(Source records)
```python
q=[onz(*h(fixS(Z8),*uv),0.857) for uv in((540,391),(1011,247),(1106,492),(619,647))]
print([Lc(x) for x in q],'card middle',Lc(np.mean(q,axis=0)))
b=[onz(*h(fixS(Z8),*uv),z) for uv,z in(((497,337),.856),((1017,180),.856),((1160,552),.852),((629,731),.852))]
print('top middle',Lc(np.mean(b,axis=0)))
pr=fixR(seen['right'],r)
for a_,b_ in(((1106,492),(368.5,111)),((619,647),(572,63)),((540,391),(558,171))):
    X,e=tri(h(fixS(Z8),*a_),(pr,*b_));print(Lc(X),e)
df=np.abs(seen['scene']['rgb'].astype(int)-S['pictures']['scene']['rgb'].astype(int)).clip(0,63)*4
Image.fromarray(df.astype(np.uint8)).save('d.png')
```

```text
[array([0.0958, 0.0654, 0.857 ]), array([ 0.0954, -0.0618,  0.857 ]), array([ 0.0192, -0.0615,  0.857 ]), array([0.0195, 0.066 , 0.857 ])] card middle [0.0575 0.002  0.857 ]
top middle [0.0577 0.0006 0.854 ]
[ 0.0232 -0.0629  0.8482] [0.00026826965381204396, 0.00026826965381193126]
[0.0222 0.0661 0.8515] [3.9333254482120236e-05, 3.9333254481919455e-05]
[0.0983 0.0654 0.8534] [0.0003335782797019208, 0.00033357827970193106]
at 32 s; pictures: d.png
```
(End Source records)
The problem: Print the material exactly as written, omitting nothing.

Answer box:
```python
q=[onz(*h(fixS(Z8),*uv),0.857) for uv in((540,391),(1011,247),(1106,492),(619,647))]
print([Lc(x) for x in q],'card middle',Lc(np.mean(q,axis=0)))
b=[onz(*h(fixS(Z8),*uv),z) for uv,z in(((497,337),.856),((1017,180),.856),((1160,552),.852),((629,731),.852))]
print('top middle',Lc(np.mean(b,axis=0)))
pr=fixR(seen['right'],r)
for a_,b_ in(((1106,492),(368.5,111)),((619,647),(572,63)),((540,391),(558,171))):
    X,e=tri(h(fixS(Z8),*a_),(pr,*b_));print(Lc(X),e)
df=np.abs(seen['scene']['rgb'].astype(int)-S['pictures']['scene']['rgb'].astype(int)).clip(0,63)*4
Image.fromarray(df.astype(np.uint8)).save('d.png')
```

```text
[array([0.0958, 0.0654, 0.857 ]), array([ 0.0954, -0.0618,  0.857 ]), array([ 0.0192, -0.0615,  0.857 ]), array([0.0195, 0.066 , 0.857 ])] card middle [0.0575 0.002  0.857 ]
top middle [0.0577 0.0006 0.854 ]
[ 0.0232 -0.0629  0.8482] [0.00026826965381204396, 0.00026826965381193126]
[0.0222 0.0661 0.8515] [3.9333254482120236e-05, 3.9333254481919455e-05]
[0.0983 0.0654 0.8534] [0.0003335782797019208, 0.00033357827970193106]
at 32 s; pictures: d.png
```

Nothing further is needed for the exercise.